Our world changed three years ago. In some ways, it is hard to believe it’s been that long already. In other ways, it’s almost difficult to believe this “new normal” hasn’t always been our way of life. For just a moment, I would like to take us all back though to those first few months after the COVID-19 pandemic and the few months prior it hitting home and shutting down our state in March 2020.
Remember those days before COVID? Looking back, it’s almost hard to believe how invincible we believed ourselves to be. Of course, we all saw the devastation happening elsewhere for months and yet most of us went about our daily lives in those days and weeks before the pandemic hit Michigan, never imagining it could impact us.
While many of us were blissfully going about our business not even beginning to imagine the impact this worldwide pandemic would have, the State Bar of Michigan was getting ready.

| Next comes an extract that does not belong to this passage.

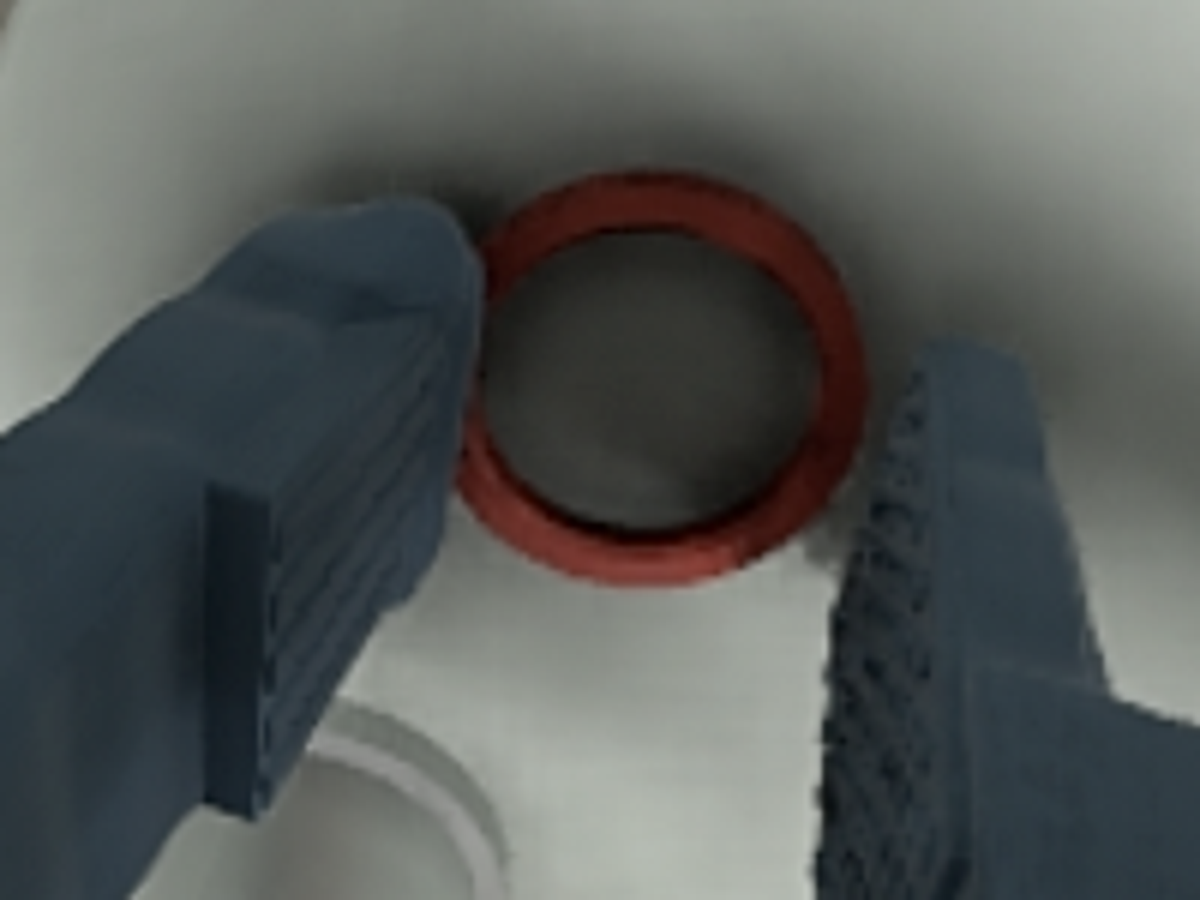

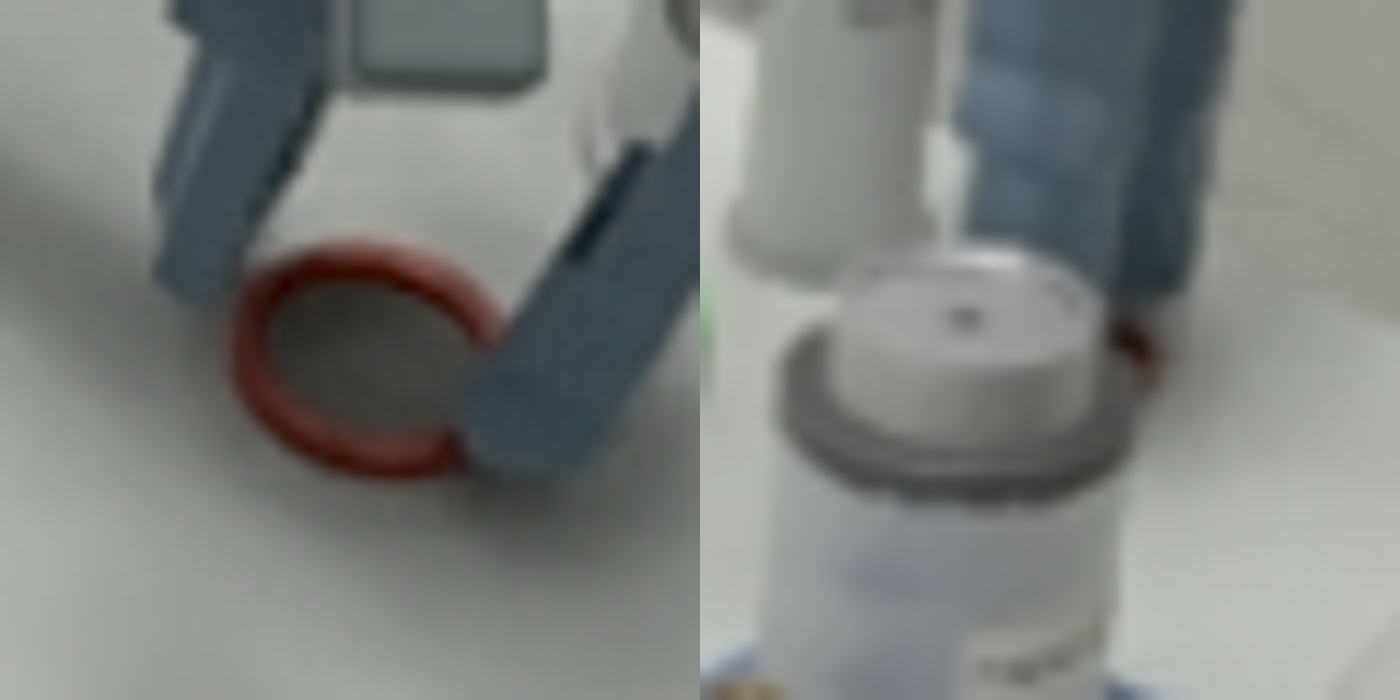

Preparations officially began on the day after Christmas 2019 when the State Bar of Michigan’s former executive director, Janet Welch, and our current one, Peter Cunningham, started brainstorming on how to handle the coronavirus.
The State Bar of Michigan began buying laptop computers, installing Microsoft Teams so we could have virtual meetings, and assessing what it would take to operate remotely and out of office.
Nationwide, many state bars and lawyer referral services — like a lot of other businesses — closed. Of course, the State Bar of Michigan offices closed, but we remained hard at work. The State Bar of Michigan became the one-stop resource for attorneys and information sharing and keeping members updated during the unprecedented challenges we all faced.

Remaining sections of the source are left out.